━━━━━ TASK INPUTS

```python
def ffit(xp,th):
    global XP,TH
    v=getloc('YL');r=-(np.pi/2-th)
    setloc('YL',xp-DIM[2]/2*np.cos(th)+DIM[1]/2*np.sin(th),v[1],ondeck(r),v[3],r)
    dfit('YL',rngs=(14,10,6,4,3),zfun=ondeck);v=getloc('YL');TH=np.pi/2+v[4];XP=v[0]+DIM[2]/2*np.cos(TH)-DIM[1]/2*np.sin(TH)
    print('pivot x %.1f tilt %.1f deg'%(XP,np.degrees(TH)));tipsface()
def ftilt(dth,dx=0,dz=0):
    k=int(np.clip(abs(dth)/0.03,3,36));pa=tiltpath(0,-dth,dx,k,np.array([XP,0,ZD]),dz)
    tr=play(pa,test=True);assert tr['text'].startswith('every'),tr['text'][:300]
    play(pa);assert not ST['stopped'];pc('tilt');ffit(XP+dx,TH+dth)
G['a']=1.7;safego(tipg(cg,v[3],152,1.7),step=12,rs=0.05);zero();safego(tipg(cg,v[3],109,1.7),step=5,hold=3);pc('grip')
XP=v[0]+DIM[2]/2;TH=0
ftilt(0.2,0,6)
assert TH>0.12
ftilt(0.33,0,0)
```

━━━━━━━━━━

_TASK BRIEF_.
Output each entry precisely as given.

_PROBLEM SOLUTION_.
```python
def ffit(xp,th):
    global XP,TH
    v=getloc('YL');r=-(np.pi/2-th)
    setloc('YL',xp-DIM[2]/2*np.cos(th)+DIM[1]/2*np.sin(th),v[1],ondeck(r),v[3],r)
    dfit('YL',rngs=(14,10,6,4,3),zfun=ondeck);v=getloc('YL');TH=np.pi/2+v[4];XP=v[0]+DIM[2]/2*np.cos(TH)-DIM[1]/2*np.sin(TH)
    print('pivot x %.1f tilt %.1f deg'%(XP,np.degrees(TH)));tipsface()
def ftilt(dth,dx=0,dz=0):
    k=int(np.clip(abs(dth)/0.03,3,36));pa=tiltpath(0,-dth,dx,k,np.array([XP,0,ZD]),dz)
    tr=play(pa,test=True);assert tr['text'].startswith('every'),tr['text'][:300]
    play(pa);assert not ST['stopped'];pc('tilt');ffit(XP+dx,TH+dth)
G['a']=1.7;safego(tipg(cg,v[3],152,1.7),step=12,rs=0.05);zero();safego(tipg(cg,v[3],109,1.7),step=5,hold=3);pc('grip')
XP=v[0]+DIM[2]/2;TH=0
ftilt(0.2,0,6)
assert TH>0.12
ftilt(0.33,0,0)
```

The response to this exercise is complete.